Optimierung des Bordnetzes Das Ende des Kabelsalats

Kosten- und Gewichtseinsparung mithilfe einer 3D-ECAD-Umgebung und einem Optimierungs-Prozess werden die Bordnetzsysteme sehr komplex.
Kosten- und Gewichtseinsparung mithilfe einer 3D-ECAD-Umgebung und einem Optimierungs-Prozess werden die Bordnetzsysteme sehr komplex.

Bordnetzsysteme sind sehr komplex und bieten viel Spielraum für die Kosten- und Gewichtseinsparung. Hierbei kann ein Werkzeug, das auf die dafür nötigen Optimierungs-Prozesse zugeschnitten ist, recht gute Dienste leisten – ein Beispiel ist das E3.WiringSystemLab von Zuken.

Das Bordnetz ist heutzutage eine überaus komplexe Komponente in den modernen Fahrzeugen.
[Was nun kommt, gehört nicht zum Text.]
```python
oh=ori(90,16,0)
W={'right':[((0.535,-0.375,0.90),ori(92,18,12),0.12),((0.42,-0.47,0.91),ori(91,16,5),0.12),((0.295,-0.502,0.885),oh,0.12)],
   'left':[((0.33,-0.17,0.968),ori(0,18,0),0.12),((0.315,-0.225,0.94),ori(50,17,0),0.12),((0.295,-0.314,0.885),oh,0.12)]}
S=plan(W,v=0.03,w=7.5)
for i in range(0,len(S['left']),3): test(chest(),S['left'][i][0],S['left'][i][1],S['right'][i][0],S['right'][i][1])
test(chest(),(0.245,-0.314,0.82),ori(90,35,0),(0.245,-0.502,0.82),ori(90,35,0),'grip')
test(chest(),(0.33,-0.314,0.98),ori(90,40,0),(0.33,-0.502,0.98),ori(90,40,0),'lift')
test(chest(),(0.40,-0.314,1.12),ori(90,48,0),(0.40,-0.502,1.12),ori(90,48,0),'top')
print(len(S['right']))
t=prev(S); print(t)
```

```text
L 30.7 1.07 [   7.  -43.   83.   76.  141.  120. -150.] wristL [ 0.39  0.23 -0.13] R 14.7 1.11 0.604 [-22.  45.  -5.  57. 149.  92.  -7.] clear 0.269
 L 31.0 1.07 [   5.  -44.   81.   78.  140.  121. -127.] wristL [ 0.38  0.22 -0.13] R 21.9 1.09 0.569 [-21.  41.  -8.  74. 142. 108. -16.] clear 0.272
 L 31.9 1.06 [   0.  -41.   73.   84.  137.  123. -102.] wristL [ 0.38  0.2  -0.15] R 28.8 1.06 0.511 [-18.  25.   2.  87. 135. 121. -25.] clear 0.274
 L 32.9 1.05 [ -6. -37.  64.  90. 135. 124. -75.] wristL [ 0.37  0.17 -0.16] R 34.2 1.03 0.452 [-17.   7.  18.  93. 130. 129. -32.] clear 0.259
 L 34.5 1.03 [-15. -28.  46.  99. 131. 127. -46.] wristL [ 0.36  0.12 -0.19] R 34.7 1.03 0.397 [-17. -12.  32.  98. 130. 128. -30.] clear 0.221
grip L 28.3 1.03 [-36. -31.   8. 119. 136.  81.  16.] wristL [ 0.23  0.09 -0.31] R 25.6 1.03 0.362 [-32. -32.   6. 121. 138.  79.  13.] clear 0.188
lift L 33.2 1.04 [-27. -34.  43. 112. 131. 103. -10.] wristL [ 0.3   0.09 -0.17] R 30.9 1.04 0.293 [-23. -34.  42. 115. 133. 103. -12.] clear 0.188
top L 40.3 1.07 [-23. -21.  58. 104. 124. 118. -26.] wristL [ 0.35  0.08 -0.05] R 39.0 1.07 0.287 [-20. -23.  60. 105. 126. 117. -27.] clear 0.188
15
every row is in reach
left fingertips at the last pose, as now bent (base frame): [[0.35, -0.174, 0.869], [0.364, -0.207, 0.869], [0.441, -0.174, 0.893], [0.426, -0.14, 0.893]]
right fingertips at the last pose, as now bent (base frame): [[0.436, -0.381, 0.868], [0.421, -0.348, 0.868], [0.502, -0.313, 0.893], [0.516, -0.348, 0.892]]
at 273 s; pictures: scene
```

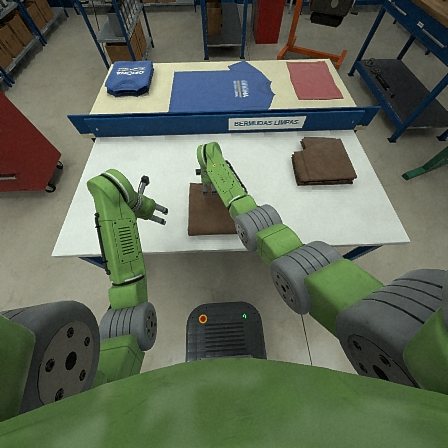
Es funktioniert als »Nervensystem« zur Signalverteilung zwischen den Steuergeräten und Sensoren und gleichzeitig als Versorgungssystem, das die elektrischen Systeme mit Energie versorgt. Somit ist es kein Wunder, dass die rasante Zunahme an Elektronik im Fahrzeug auch zu einem bedeutenden Zuwachs im Kabelsatz-Bereich geführt hat – und das trotz des Einsatzes von vielen Bussystemen wie Ethernet oder CAN. Als Resultat findet man in heutigen Mittel- und Oberklasse-Fahrzeugen bis zu 3000 einzelne Leitungen und hunderte von Steckern, was das physikalische Bordnetz zu einem der teuersten und schwersten Komponenten im Fahrzeug macht.
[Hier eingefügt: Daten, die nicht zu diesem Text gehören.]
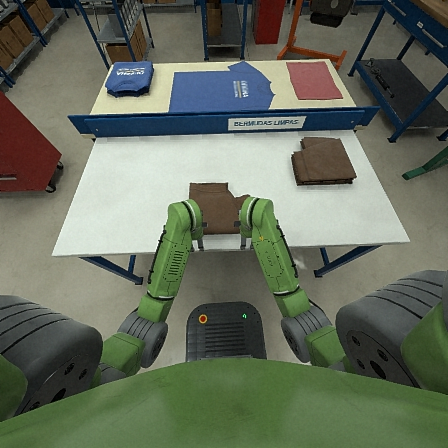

Noch eine weitere Besonderheit trägt dazu bei, dass der Bordnetz-Bereich eine hohe Komplexität mit sich bringt: Bekanntlich haben die Autokäufer heute immer mehr Möglichkeiten, sich die Fahrzeugausstattung individuell zusammenzustellen. Diese Auswahl und Abwahl von Ausstattungsoptionen führt letztlich auch dazu, dass die Kabelsätze als Unikat gefertigt und an das Montageband geliefert werden. Genannt wird dieses Prinzip »kundenspezifischer Kabelsatz« (KSK) und es bringt neben logistischen Herausforderungen auch schwierige Aufgabenstellungen im Entwicklungsprozess mit sich. Denn das Bordnetz muss so entwickelt und auch validiert werden, dass selbst beliebige Kombinationen von optionalen Modulen immer zueinander passen und sicher funktionieren.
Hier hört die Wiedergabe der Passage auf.